Este es el reto que se plantea a las corrientes del movimiento obrero que apuestan por la lucha de clases: la urgencia de una respuesta masiva ante la crisis… y la dificultad de construirla con estos materiales. Desde luego, no existen fórmulas mágicas, pero sí una línea de trabajo. Se trata de sostener, desde la búsqueda de la unidad de acción y el retorno a los métodos democráticos de las asambleas, las luchas y resistencias que, a pesar de todo, se abren aquí y allá. Se trata de unificarlas, popularizarlas, vincularlas a los movimientos sociales, empezando por las propias localidades o territorios. Se trata, sobre todo, de recomponer el tejido asociativo, los vínculos y solidaridades sin los cuales es impensable vertebrar un movimiento amplio y sostenido de la población trabajadora. Y ello debe hacerse venciendo la división. La izquierda sindical tiene en estos momentos una enorme responsabilidad. Sobre ella recae la tarea de reagrupar fuerzas, cuando menos en lo práctico, y de llegar a conectar con la afiliación, secciones sindicales o comités de empresa combativos adscritos a CCOO y UGT. Sólo ese engarce de distintas corrientes puede desbloquear la situación. Es ilusorio apostar, no ya por un “sorpasso” del sindicalismo conciliador, sino siquiera esperar un crecimiento significativo de la autoridad moral, implantación o influencia de las tendencias obreras más activas sin ese esfuerzo desde abajo por dar confianza en la lucha, por obtener ciertos éxitos en algunos conflictos, por preparar sistemáticamente un movimiento de conjunto que cambie el estado de ánimo general de la población trabajadora y le abra nuevas perspectivas.
Si nada bueno puede salir del “diálogo social”, hay que plantear un plan de urgencia social y ecológica a la altura de la gravedad de la situación que estamos viviendo: un plan que responda a la necesidad de dar plena cobertura al desempleo, detener la sangría de puestos de trabajo, revalorizar pensiones y salarios, combatir las desigualdades sociales, proteger los servicios públicos… Y eso ya sólo es posible con medidas muy decididas que retiren de manos privadas los grandes resortes de la economía y los transformen en instrumentos públicos al servicio de la mayoría: la unificación y nacionalización de la banca bajo control social; una reforma fiscal progresiva que haga pagar realmente a los ricos; la nacionalización de sectores estratégicos, como la energía… Esas son las palancas que necesitamos para encarar todo un proceso, democrático y participativo, de reconversión de la industria, de la producción agrícola y de la distribución en un sentido socialmente justo y medioambientalmente sostenible. No hay futuro para el movimiento obrero en los parámetros irracionales del productivismo capitalista globalizado. Mirad hacia la industria – emblemática donde las haya - de la automoción, y veréis que, en ese marco, el sindicalismo no tiene más horizonte que devenir una fuerza corporativista condenada a cosechar un fracaso tras otro.
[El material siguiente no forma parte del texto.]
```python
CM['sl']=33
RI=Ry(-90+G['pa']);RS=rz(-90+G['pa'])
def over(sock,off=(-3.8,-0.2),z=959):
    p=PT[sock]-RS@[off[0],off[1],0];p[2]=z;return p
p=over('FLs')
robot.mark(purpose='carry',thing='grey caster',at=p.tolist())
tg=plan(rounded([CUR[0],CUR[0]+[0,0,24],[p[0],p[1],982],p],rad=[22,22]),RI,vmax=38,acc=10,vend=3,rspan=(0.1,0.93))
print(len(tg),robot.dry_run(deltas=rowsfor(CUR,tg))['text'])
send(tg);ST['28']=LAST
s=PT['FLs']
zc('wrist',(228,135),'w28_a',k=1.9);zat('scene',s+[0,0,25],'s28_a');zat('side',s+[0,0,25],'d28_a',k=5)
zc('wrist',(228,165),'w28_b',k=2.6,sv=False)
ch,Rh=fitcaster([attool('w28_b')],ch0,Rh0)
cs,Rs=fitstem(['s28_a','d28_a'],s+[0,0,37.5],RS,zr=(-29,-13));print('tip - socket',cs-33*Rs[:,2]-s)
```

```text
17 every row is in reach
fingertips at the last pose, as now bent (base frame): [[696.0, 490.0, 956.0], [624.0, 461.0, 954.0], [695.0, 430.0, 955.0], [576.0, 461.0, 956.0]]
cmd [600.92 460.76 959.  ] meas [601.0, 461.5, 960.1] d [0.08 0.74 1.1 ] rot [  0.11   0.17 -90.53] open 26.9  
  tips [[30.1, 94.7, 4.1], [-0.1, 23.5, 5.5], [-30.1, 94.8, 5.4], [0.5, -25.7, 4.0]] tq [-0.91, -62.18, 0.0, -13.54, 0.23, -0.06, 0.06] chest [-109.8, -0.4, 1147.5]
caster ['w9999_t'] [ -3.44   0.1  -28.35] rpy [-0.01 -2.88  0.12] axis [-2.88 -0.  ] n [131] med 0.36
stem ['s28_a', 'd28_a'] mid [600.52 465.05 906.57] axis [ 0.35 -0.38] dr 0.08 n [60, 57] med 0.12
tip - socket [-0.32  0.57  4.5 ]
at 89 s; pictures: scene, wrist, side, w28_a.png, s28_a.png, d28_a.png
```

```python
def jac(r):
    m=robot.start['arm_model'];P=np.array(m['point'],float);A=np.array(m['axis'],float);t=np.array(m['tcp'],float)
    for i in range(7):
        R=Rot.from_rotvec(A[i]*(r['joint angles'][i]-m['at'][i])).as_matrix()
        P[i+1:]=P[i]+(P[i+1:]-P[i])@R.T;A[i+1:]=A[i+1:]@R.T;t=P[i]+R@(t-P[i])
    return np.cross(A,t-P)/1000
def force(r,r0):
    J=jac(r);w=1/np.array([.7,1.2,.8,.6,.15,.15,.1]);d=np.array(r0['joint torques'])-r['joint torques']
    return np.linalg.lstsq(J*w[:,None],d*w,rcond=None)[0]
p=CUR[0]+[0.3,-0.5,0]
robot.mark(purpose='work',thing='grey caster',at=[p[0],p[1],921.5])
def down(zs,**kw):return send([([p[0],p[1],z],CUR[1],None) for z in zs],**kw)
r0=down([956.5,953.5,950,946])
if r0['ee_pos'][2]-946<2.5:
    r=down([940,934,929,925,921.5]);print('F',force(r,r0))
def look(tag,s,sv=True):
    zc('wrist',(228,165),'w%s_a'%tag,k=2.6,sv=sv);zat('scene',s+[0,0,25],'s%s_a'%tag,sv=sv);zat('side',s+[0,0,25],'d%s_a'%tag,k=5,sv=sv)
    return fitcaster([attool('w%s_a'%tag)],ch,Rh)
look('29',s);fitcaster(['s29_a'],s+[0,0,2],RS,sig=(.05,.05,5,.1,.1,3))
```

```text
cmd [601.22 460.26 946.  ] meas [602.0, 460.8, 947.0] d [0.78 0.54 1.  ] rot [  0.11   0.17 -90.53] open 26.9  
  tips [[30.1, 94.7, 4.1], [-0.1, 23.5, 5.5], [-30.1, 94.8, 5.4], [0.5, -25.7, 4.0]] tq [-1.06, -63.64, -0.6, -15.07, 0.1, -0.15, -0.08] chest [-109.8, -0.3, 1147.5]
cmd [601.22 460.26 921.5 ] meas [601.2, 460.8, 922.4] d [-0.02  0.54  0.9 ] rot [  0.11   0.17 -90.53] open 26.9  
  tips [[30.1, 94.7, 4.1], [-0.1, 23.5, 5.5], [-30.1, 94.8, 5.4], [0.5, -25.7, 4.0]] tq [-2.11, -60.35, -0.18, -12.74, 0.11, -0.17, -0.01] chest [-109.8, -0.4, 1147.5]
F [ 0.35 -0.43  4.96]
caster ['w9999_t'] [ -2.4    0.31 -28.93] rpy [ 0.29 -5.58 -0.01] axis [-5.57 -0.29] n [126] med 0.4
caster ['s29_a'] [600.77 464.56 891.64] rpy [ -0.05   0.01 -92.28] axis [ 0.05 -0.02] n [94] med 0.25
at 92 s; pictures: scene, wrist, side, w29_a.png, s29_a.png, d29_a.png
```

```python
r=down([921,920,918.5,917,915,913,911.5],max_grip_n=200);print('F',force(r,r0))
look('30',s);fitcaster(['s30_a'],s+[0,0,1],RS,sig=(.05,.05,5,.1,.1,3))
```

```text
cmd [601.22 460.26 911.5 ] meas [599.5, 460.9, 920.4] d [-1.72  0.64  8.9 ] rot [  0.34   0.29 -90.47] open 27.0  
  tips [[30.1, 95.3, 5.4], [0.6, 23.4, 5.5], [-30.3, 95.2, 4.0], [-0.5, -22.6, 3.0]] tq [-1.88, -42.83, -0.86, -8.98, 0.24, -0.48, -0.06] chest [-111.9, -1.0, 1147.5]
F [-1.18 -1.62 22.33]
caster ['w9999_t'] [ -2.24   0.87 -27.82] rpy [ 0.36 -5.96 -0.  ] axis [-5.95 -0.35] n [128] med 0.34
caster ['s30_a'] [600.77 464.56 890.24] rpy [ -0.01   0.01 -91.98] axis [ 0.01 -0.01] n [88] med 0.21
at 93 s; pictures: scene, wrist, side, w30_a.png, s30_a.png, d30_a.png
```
Para abordar un giro tan ambicioso como necesario hacen falta una correlación de fuerzas y una disposición de la sociedad muy distintas de las actuales. Por eso resulta tan importante que la clase trabajadora dé un primer aldabonazo, mediante una huelga general que plantee sus exigencias más apremiantes. El 12-D demostró que aún estamos lejos de eso, que debemos empezar por juntar a todas y todos aquellos que, desde distintas tradiciones sindicales, reivindicaban hoy esa perspectiva unificadora. El 13-D, con su cascada de declaraciones conciliadoras, demuestra a su vez que no hay tarea más urgente.

Declaración de Izquierda Anticapitalista

1 comentario:

Paco Gómez dijo...

Mi gran enhorabuena y felicitación, a los militantes escritores de esta declaración de IA, sobre la crisis y el sindicalismo que hoy tenemos.

Este artículo si que me ha gustado asu argumentación mucho...chapó.

UN SALUDO ANTICAPITALISTA.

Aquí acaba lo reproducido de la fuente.